Heute ist der 19.04.2026 und die Welt der Kryptowährungen zeigt sich in einem neuen Licht. Institutionelle Investoren beginnen, sich ernsthaft mit digitalen Assets auseinanderzusetzen, was sich auch in einer aktuellen Umfrage von Nomura und Laser Digital in Tokio widerspiegelt. Über 500 Investmentfachleute in Japan wurden befragt, und die Ergebnisse zeigen, dass 31 % der Befragten eine positive Aussicht auf Kryptowährungen im kommenden Jahr haben – ein Anstieg im Vergleich zu 25 % im Jahr 2024. Diese positive Stimmung könnte darauf hindeuten, dass die Skepsis gegenüber digitalen Währungen allmählich schwindet.

Ein bemerkenswerter Aspekt der Umfrage ist, dass 65 % der Befragten Kryptowährungen als wertvollen Diversifikator für ihre Portfolios betrachten. Immer mehr Anleger erkennen die Möglichkeit, das Risiko ihrer Investitionen zu streuen und in volatile Märkte wie Krypto zu investieren. Besonders spannend ist, dass 79 % derjenigen, die in Kryptowährungen investieren möchten, planen, dies innerhalb der nächsten drei Jahre zu tun. Typischerweise liegen die erwarteten Allokationen zwischen 2 % und 5 %, was zeigt, dass die Institutionen vorsichtig, aber optimistisch an die Sache herangehen.

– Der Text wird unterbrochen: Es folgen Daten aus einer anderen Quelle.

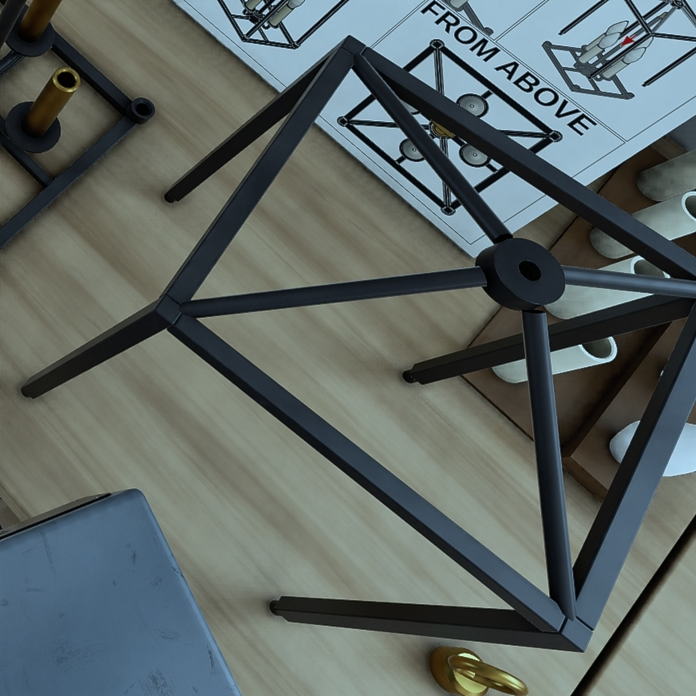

Regulatorische Veränderungen und neue Perspektiven

Ein entscheidender Faktor für diesen Wandel sind die sich verändernden regulatorischen und politischen Rahmenbedingungen in Japan, die im vergangenen Jahr verfeinert wurden. Die Klassifizierung, Besteuerung und der Anlegerschutz für Krypto wurden verbessert, was das Vertrauen der Investoren stärkt. Auch auf globaler Ebene sorgen klare Vorschriften und Genehmigungen für Krypto-Investitionsprodukte dafür, dass die Unsicherheiten abnehmen. Die Institutionen diskutieren zunehmend darüber, wie sie in Kryptowährungen investieren können, anstatt ob sie dies tun sollten.

Ein weiterer interessanter Punkt ist das gestiegene Interesse an ertragsgenerierenden Strategien. Über 60 % der Befragten haben Interesse an Staking, Kreditvergabe, Derivaten und tokenisierten Vermögenswerten bekundet. Auch Stablecoins gewinnen an Bedeutung, da 63 % der Befragten potenzielle Anwendungsfälle für diese digitalen Währungen identifizieren, beispielsweise im Treasury-Management oder bei grenzüberschreitenden Zahlungen. Diese Entwicklungen zeigen, dass Kryptowährungen nicht nur als spekulative Anlageform betrachtet werden, sondern auch als ernsthafte Möglichkeit zur Optimierung von Portfolios.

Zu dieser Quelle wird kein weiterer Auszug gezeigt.